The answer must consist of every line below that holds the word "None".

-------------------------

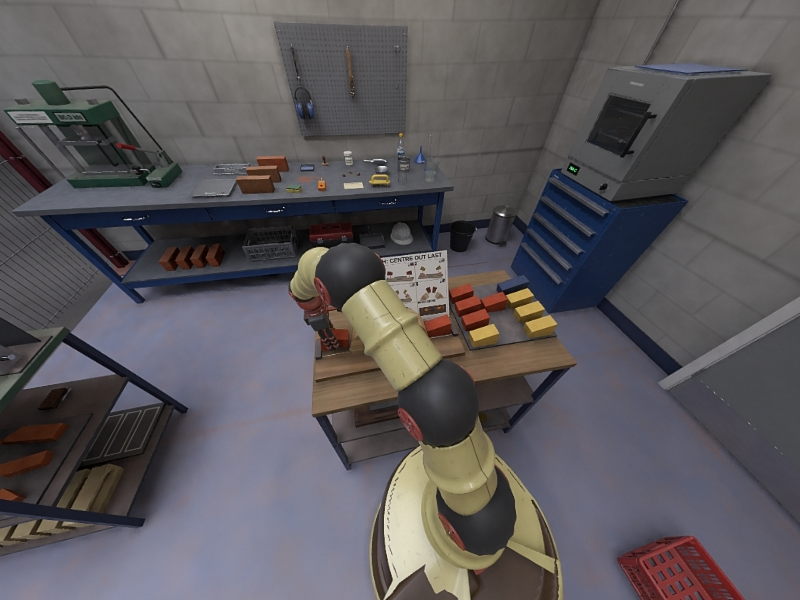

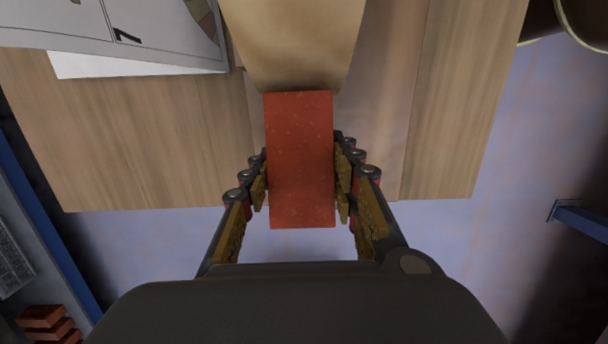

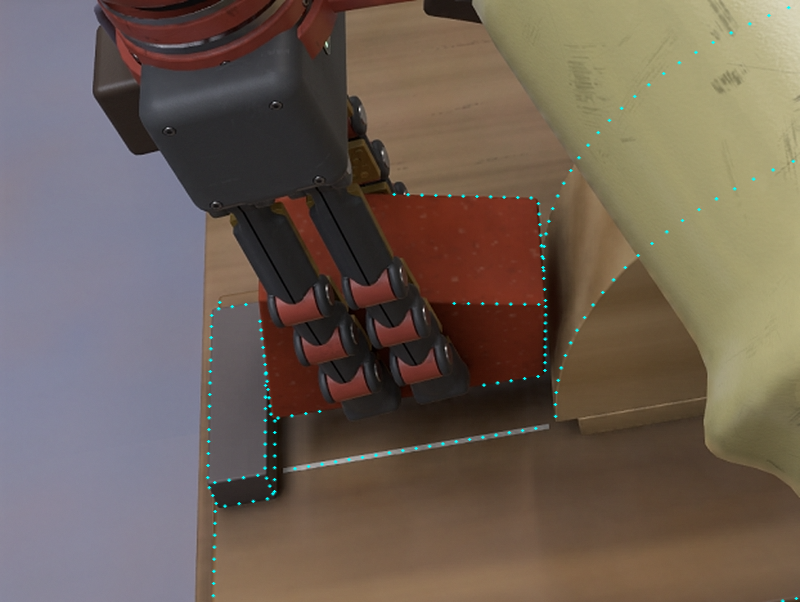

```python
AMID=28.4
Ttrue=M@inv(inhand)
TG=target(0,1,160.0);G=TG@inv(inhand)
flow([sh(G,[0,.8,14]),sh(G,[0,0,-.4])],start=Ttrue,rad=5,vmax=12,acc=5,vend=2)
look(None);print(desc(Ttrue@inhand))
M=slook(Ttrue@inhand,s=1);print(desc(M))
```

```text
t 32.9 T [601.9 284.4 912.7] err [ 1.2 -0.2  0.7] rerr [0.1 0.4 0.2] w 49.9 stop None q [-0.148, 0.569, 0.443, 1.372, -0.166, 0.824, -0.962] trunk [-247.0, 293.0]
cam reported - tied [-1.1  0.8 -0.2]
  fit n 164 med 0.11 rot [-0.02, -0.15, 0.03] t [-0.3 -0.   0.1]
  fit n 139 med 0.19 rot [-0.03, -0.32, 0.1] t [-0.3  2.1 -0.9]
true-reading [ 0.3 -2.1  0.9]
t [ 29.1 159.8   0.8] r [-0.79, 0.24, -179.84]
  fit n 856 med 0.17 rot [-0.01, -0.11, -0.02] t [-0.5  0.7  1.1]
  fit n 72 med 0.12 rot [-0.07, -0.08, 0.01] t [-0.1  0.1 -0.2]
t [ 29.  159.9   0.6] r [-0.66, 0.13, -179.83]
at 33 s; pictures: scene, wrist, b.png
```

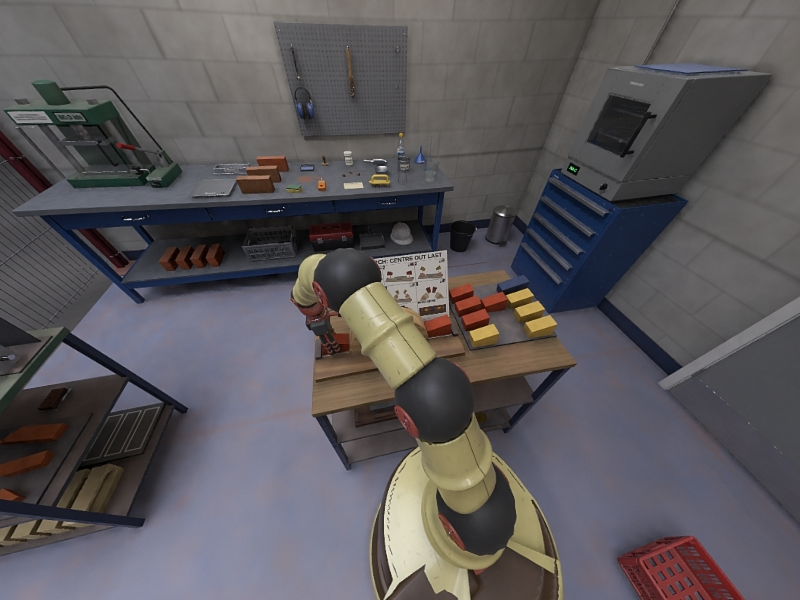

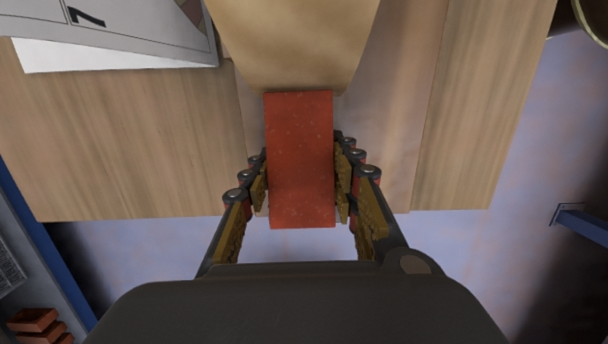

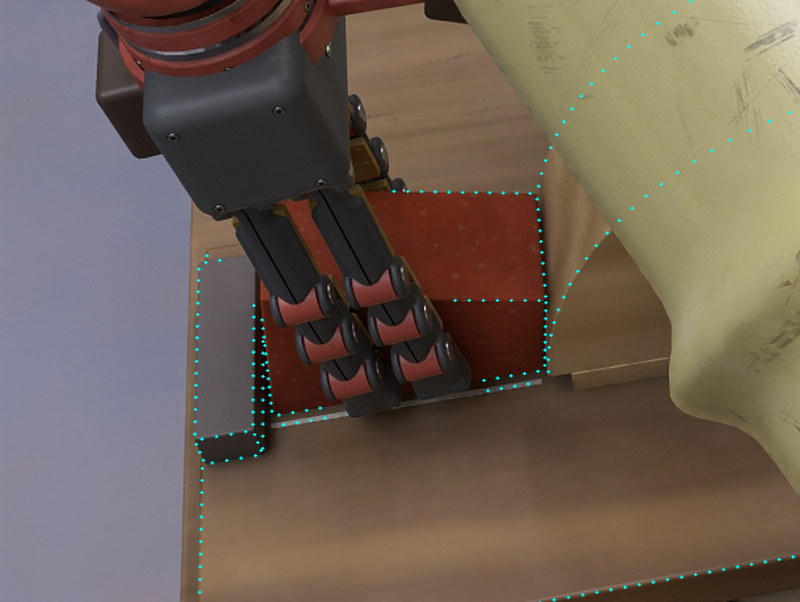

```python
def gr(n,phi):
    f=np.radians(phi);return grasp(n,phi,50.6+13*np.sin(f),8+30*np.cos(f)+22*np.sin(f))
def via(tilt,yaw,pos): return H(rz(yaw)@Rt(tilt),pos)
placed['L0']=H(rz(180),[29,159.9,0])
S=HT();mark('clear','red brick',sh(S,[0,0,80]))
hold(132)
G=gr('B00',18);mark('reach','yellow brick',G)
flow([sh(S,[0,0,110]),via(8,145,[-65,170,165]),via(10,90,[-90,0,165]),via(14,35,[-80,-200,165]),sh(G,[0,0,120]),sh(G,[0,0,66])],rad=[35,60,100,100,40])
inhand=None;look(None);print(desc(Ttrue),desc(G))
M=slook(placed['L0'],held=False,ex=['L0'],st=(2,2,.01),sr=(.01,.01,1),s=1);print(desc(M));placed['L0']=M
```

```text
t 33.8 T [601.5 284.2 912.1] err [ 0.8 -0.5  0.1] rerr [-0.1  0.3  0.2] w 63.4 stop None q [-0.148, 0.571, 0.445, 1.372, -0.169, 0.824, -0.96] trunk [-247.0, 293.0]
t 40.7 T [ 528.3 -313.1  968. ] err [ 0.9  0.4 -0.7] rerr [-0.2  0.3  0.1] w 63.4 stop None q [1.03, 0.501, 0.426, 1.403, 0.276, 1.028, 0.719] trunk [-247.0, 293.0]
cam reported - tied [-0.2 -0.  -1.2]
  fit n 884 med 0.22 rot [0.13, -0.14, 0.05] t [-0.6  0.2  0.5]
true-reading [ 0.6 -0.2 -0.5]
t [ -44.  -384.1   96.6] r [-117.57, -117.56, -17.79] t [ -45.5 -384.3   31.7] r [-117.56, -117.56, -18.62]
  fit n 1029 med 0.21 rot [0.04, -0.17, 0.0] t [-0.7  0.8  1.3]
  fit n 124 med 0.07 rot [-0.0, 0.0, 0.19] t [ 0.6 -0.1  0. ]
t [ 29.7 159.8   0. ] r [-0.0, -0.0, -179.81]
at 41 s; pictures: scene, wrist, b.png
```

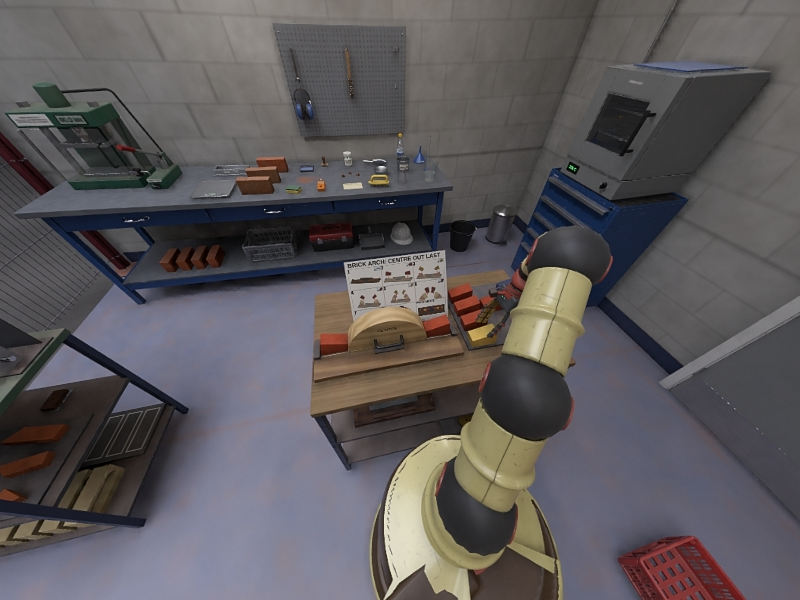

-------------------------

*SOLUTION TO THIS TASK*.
look(None);print(desc(Ttrue@inhand))
t 32.9 T [601.9 284.4 912.7] err [ 1.2 -0.2  0.7] rerr [0.1 0.4 0.2] w 49.9 stop None q [-0.148, 0.569, 0.443, 1.372, -0.166, 0.824, -0.962] trunk [-247.0, 293.0]
inhand=None;look(None);print(desc(Ttrue),desc(G))
t 33.8 T [601.5 284.2 912.1] err [ 0.8 -0.5  0.1] rerr [-0.1  0.3  0.2] w 63.4 stop None q [-0.148, 0.571, 0.445, 1.372, -0.169, 0.824, -0.96] trunk [-247.0, 293.0]
t 40.7 T [ 528.3 -313.1  968. ] err [ 0.9  0.4 -0.7] rerr [-0.2  0.3  0.1] w 63.4 stop None q [1.03, 0.501, 0.426, 1.403, 0.276, 1.028, 0.719] trunk [-247.0, 293.0]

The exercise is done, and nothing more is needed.